Lessons in socialization are things teenagers and even adults look for in play, often through video games, says Lee Sheldon, an assistant professor of telecommunications who has written and designed 18 video games. He uses the example of interactive virtual world games, such as the popular online game World of Warcraft. In it, players use characters to play but also to interact with other players’ characters over the Internet. Both players can react to the exchange. “People are learning skills — social interaction skills. Some of them who didn’t have any good ones in real life, but when they are looking like a gorgeous elf or a muscular warrior, are able to come out of themselves and role play and learn how to socialize, which I don’t think is a bad thing.”

Senior Marcela Poffald is what Sheldon calls a member of the “game generation.” Though her play as a child took place in the backyard and the playroom, much of it also took place in front of the TV.

Poffald, who is majoring in conceptual design for virtual worlds and video production, says video games shaped her childhood. “My older brother probably made me hold a controller as soon as I was old enough.” She says the games sharpened her critical thinking and gave her a fun way to fill her time as a child. “I know video games are gory, and they’re controversial and whatever, but they’ve actually done a lot of good things for me.”

Sheldon is a strong believer in the positive effects of this new form of play. While he says gratuitous sex and violence are harmful to the game industry’s purpose and image, video gaming has created a different kind of learner. The interactive play learner now joins the visual learner, the audio learner, and the text learner, something that needs to be considered in education, says Sheldon, whose last series of video games are based on Agatha Christie novels, where players solve mysteries with critical thinking.

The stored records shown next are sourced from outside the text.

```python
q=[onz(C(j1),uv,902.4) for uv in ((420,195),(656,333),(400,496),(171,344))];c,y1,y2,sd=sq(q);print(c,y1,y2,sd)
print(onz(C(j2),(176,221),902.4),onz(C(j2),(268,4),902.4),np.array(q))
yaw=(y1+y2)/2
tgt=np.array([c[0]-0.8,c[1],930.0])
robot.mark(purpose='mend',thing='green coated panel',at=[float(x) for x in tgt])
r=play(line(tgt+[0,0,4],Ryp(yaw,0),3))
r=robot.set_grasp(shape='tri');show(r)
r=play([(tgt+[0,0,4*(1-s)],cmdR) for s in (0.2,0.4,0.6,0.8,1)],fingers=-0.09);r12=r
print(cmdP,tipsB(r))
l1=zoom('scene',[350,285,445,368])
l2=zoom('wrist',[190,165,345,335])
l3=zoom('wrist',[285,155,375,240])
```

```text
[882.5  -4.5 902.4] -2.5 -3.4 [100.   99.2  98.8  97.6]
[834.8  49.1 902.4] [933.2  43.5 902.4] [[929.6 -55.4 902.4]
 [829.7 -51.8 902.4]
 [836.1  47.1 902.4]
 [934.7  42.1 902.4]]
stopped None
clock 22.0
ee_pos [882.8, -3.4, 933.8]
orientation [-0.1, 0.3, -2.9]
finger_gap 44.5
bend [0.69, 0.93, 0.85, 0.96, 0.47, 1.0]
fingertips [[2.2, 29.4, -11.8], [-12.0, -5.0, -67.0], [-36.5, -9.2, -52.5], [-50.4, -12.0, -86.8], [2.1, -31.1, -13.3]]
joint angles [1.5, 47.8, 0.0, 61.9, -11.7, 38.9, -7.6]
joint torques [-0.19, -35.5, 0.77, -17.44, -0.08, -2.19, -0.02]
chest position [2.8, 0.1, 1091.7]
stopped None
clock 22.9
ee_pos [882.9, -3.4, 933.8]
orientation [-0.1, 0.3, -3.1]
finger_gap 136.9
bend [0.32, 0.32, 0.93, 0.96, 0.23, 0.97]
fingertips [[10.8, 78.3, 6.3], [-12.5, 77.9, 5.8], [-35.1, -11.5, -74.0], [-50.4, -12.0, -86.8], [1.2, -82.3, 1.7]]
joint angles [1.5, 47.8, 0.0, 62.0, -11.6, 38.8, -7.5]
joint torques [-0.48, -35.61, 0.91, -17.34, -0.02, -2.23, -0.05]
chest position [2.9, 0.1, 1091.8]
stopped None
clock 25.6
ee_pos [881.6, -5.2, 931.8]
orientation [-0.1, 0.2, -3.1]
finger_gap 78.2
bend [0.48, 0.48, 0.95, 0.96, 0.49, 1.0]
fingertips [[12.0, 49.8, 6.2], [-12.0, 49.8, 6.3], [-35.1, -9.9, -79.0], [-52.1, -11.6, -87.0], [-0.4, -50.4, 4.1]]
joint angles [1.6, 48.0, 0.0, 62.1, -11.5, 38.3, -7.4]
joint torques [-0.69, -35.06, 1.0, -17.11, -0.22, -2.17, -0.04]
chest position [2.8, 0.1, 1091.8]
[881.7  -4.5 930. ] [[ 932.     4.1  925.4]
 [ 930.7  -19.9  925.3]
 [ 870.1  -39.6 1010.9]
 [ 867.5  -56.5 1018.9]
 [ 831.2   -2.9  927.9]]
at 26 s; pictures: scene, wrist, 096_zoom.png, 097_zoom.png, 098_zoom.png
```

Sheldon says video games fit right in with the evolutionary function of play. “I don’t think they’re that alien to what we’ve already been doing,” he says. As a child, Sheldon and his friends played a game called “Alien Creature,” where one child, the alien creature, would try to tag all the children. Anyone tagged would become an alien creature and join in the effort to tag the others. “It’s just a variation of that,” Sheldon says. “That role playing, that need to add story to our play, has been with us since the beginning.”

Not everyone plays video games, and few college students play “Alien Creature,” but adults still play, says Alexander, the researcher who observed children during playtime. Play evolves over time, but Alexander says almost anything people do to give themselves “down time” is play. For adults, that often translates to hobbies and even volunteer work. The play changes, she says, because abilities and skills change, but adults still do it.

“We don’t pretend we’re mermaids anymore,” she says. “But I do think adult hobbies are a big extension of young children’s play. Those are things that we can get involved in, we can be motivated and engaged in.” Alexander says this happens with adults when they strum a guitar or play a round of golf.

A big difference between children and adults, Gencheva says, is that play tends to be what children’s lives revolve around, whereas it’s a break from work for adults. For children, playing is their main source of exploration and learning, whereas adults get those opportunities through places such as work. If you watch, though, Gencheva says, “children play more playfully,” and many adults gravitate toward competitive or even risky play. And the line between play and work blurs once again.

“By studying play we’ll learn about ourselves, about who we want to be,” Gencheva says. “We learn about the child in us, because I believe that we all carry a child in ourselves.”